CyberGame 2023: All-Star Players, Artificial Intelligence Usage and the Slovak National Team Formation

The 2nd edition of the national cybersecurity CyberGame competition registered a total of 2,334 participants on both the Slovak and English playing platforms. The expert guarantor of the contest is the National Security Authority.

1,788 players were registered on the Slovak playing platform, 832 of them were active players, which means a significant increase in both categories. Students, public administration and private sector employees and several dozen teachers participated in the competition while the youngest player was thirteen years old. The average age of the trio CyberGame winners was 25, with all three scoring full points.

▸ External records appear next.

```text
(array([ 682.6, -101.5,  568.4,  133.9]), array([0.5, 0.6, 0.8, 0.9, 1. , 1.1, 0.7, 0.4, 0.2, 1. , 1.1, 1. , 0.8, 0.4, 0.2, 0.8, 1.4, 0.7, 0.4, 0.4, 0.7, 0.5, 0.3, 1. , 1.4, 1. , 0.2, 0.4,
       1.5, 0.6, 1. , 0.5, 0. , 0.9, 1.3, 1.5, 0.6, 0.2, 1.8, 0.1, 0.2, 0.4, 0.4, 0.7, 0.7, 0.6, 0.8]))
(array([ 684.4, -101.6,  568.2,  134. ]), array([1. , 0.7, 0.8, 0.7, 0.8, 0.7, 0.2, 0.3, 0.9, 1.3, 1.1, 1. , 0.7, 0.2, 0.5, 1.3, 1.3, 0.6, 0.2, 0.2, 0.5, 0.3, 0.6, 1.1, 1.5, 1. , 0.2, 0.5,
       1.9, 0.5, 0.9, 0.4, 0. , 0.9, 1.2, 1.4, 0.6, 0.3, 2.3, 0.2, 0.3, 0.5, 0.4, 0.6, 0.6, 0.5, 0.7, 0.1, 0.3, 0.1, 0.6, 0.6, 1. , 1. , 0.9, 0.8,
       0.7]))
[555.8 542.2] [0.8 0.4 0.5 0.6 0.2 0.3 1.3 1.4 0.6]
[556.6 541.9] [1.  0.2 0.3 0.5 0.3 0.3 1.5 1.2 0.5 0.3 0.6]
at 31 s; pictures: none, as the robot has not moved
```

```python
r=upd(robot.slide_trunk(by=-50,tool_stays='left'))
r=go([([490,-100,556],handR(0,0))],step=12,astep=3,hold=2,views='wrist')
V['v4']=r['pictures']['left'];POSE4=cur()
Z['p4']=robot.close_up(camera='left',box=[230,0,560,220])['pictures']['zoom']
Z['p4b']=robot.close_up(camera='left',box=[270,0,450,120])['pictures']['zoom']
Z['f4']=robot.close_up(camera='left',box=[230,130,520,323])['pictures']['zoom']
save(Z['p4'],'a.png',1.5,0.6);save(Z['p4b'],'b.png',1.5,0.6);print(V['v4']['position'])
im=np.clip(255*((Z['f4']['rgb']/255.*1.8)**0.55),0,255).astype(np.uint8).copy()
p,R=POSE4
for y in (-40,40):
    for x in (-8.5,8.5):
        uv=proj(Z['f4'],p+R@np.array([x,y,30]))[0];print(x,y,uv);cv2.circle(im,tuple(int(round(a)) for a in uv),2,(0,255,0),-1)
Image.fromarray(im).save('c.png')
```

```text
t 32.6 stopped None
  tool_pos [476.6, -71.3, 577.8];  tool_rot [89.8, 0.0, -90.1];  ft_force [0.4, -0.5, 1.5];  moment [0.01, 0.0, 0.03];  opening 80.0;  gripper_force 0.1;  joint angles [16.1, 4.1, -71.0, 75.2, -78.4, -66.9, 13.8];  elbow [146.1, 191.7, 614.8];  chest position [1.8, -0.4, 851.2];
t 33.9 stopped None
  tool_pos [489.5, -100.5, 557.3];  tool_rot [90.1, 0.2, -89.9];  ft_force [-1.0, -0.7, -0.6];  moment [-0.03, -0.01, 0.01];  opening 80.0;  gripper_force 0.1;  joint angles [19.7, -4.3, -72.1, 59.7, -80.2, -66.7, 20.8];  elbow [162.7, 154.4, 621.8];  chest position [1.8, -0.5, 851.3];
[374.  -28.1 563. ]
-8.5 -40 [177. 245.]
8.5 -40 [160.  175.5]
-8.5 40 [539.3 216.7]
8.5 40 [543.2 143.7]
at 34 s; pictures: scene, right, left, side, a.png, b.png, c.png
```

“Though the second edition had six playing branches and more difficult tasks, we saw excellent performances. Players had to study harder, actually they had been improving in live performance and that’s where we discovered new talents,” says Rastislav Janota, Director of the National Cyber Security Centre SK-CERT. More than seven hundred registered under 25 years raises hopes for cybersecurity.

Martin, the student, not only won the student category, but also became the absolute winner of CyberGame 2023: “The motivation lay in training, improving and discovering new areas, of what I like, in what I am engaged and what I study,” he says. CyberGame, despite its “gamer” title, is primarily a challenging cybersecurity competition, so participants take part in it in their spare time.

The winners of both the competition and the individual categories speak of an irresistible combination of detective work and knowledge demands. Martin Jantošovič, a computer programmer, says he likes logic puzzles. His result nominates him and two other players for a trip to a cybersecurity development centre in Israel.

Award-winning public administration player Rastislav Kavecký says that he wanted to take part in competition because it was a great opportunity to learn and try something new in cybersecurity and “it was also great fun”. Juraj Bôrik was so unhappy with last year’s 57th place that his preparation for this year resulted in a win in the malware analysis branch.

The best player in the teacher category scored points for the eighth place. He participated in the CyberGame to show himself and also his students that the saying “those who don’t know, teach it” does not apply. Peter Švec teaches at the Faculty of Natural Sciences and Informatics of Constantine the Philosopher University in Nitra and says that he has gained a lot of new knowledge and learned to see some things differently. “So, I can pass this broader view on to the students. The tasks in the game were elaborated at a high professional level, for which the authors deserve great praise.”

Ten CyberGame players under the age of 25 will represent Slovakia as Team Slovakia in the prestigious contest European CyberSecurity Challenge 2023 in autumn in Norway.

This year’s CyberGame has already incorporated a current phenomenon – the use of generative language models based on artificial intelligence in cybersecurity. When creating tasks and tests the SK-CERT team worked with the ChatGPT model so that its use did not give players an advantage during the competition.

Our world is changing with digitization, and along with opportunities it brings new threats. Cybersecurity will always be a challenging profession, and we can protect this new world of ours only through shared responsibility. That’s why Peter Švec, a successful teacher in CyberGame, has a message for all of us: “Seeing or knowing the threats in particular situations would help the general public to better understand the cybersecurity. People often don’t know how big digital footprint they leave behind.”